Malattie cardiovascolari, le società scientifiche: biomarcatori ed esami diagnostici più precisi cambiano i paradigmi di prevenzione
Non più solo primaria o secondaria, la prevenzione delle malattie cardio-vascolari deve essere mirata. È quanto chiedono gli esperti della Consulta delle Società Scientifiche per la riduzione del Rischio Cardio-Vascolare in un documento presentato nell’ambito del workshop del titolo “Focus su tre grandi temi per il Ssn: Riflessioni e Proposte della Consulta SCV”, supportato sul piano organizzativo da Dephaforum. Il nuovo approccio proposto dall’alleanza che riunisce 16 diverse Società Scientifiche prevede di valutare le condizioni e la funzionalità degli organi che sono il “bersaglio” dei principali fattori di rischio.

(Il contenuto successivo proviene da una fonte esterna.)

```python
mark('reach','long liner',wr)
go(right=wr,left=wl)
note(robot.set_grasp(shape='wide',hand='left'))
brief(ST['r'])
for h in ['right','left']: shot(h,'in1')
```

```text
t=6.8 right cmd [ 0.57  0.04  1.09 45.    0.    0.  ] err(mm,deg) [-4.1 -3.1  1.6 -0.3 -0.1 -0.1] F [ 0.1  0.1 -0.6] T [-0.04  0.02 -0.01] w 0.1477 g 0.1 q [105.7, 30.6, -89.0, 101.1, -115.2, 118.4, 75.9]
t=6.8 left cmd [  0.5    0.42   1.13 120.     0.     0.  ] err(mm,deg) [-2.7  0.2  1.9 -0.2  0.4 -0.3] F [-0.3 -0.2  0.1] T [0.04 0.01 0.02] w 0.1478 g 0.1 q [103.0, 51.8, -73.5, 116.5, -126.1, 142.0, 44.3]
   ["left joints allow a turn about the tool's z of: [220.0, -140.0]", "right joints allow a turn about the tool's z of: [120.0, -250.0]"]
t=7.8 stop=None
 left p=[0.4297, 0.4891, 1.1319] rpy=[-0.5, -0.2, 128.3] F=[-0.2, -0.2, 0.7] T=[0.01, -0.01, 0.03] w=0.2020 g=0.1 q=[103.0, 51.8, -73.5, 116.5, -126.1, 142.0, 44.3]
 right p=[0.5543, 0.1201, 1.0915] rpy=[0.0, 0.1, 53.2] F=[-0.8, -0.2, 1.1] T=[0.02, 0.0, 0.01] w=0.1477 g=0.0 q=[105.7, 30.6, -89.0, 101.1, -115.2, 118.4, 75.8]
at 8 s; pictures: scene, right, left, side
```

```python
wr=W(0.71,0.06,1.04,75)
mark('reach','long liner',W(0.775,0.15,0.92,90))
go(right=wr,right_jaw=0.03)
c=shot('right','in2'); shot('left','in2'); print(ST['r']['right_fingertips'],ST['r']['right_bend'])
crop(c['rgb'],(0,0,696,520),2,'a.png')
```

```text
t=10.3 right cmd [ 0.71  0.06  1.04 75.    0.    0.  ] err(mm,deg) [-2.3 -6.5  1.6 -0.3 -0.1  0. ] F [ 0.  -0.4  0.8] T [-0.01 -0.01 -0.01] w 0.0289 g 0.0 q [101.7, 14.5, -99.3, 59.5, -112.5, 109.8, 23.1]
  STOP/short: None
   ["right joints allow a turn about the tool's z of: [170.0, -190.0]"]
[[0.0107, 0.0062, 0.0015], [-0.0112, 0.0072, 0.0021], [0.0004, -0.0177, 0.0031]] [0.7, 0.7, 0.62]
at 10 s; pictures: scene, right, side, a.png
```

«Oggi sono stati messi a punto biomarcatori del danno d’organo e nuove indagini strumentali come le bio-immagini. Rispetto a pochi anni fa è quindi possibile quantificare e qualificare il danno strutturale e funzionale al sistema cardiovascolare. Per esempio, le tecniche più avanzate ultrasoniche e tomografiche consentono di identificare precocemente lesioni, anche molto lievi, al sistema vascolare del cuore o dei reni o di altri organi. Tutto ciò porta inevitabilmente a importanti ricadute clinico-terapeutiche e opportunità di intervento precoce per tutti i pazienti. Questa maggiore precisione diagnostica consente una tempestiva identificazione del danno d’organo ed una conseguente adeguata quantificazione del rischio. Andrà perciò rivisto il paradigma classico con cui classifichiamo i pazienti, interpretiamo le nostre linee guida e diamo raccomandazioni terapeutiche alla luce del nuovo ruolo assegnato al danno d’organo, il vero nuovo “killer silenzioso», afferma il Giuseppe Mancia, presidente della Consulta-SCV, Professore Emerito dell’Università Milano Bicocca e Presidente della European Society of Hypertension Foundation.
Un’attenzione particolare va rivolta anche al paziente fragile. La Consulta-SCV ha infatti proposto di costituire un gruppo di lavoro interdisciplinare, per studiare questa problematica.
«Ogni persona colpita da una patologia cardiovascolare presenta infatti dei livelli diversi di fragilità, che dipendono da diversi fattori come la complessità clinica, la suscettibilità biologica e anche la vulnerabilità sociale. Sono tutti elementi che devono essere tradotti in un piano assistenziale individualizzato che tenga poi conto dei singoli aspetti d’ogni malato. Questo vale soprattutto nella gestione clinica e assistenziale della cronicità, condizione che interessa un numero crescente di pazienti», dichiara Giovanni Corrao, direttore del Centro Interuniversitario Healthcare Research and Pharmacoepidemiology.